The drive to larger wheels was driven by larger, heavier cars needing larger brakes. A 15" isn't going to cover brakes large enough for a 3400 lb car with 250 or more HP.
I suspect most understand smaller is lighter. But if you aren't chasing wins in TT or AutoX, most people don't care. Including myself.
wspohn
SuperDork
2/10/21 11:49 a.m.
z31maniac said:
The drive to larger wheels was driven by larger, heavier cars needing larger brakes. A 15" isn't going to cover brakes large enough for a 3400 lb car with 250 or more HP.
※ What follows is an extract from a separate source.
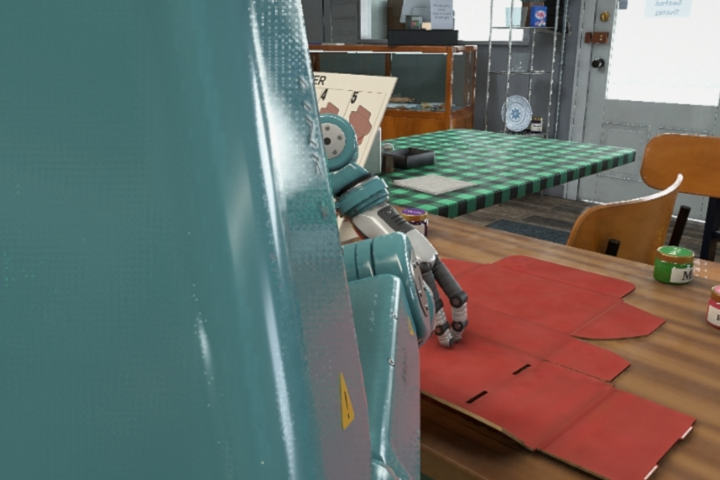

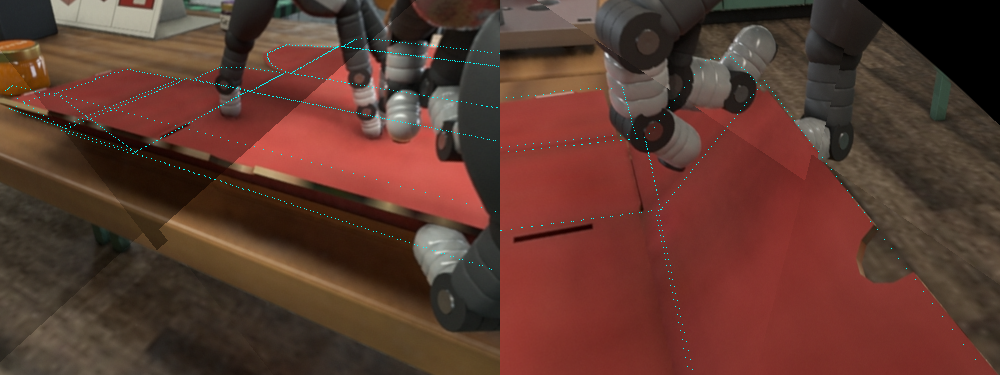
I don't know that this is correct. You can buy Wilwood 12"+ brakes that fit inside 15" wheels and do a fine job of braking full size American cars.
https://www.hotrod.com/articles/step-huge-12-inch-brakes-keep-15-inch-wheels/
wspohn said:
z31maniac said:
The drive to larger wheels was driven by larger, heavier cars needing larger brakes. A 15" isn't going to cover brakes large enough for a 3400 lb car with 250 or more HP.
I don't know that this is correct. You can buy Wilwood 12"+ brakes that fit inside 15" wheels and do a fine job of braking full size American cars.
https://www.hotrod.com/articles/step-huge-12-inch-brakes-keep-15-inch-wheels/
Agreed. And BMW has packaged 13+ inch rotors inside 16s with enough room for sliding calipers, so I'd expect that's not the limit with lower profile calipers.
In reply to Tom1200 :
Depends on how heavy the car is. The heavier the car, the less sensitive it is to unsprung weight. For example, anything larger than a 15" wheel is despised on Miata forums. Check the online forums for your car. They can give you a good answer.
In reply to buzzboy :
They should, but the aspect ratios were chosen to keep the outside diameter nearly the same.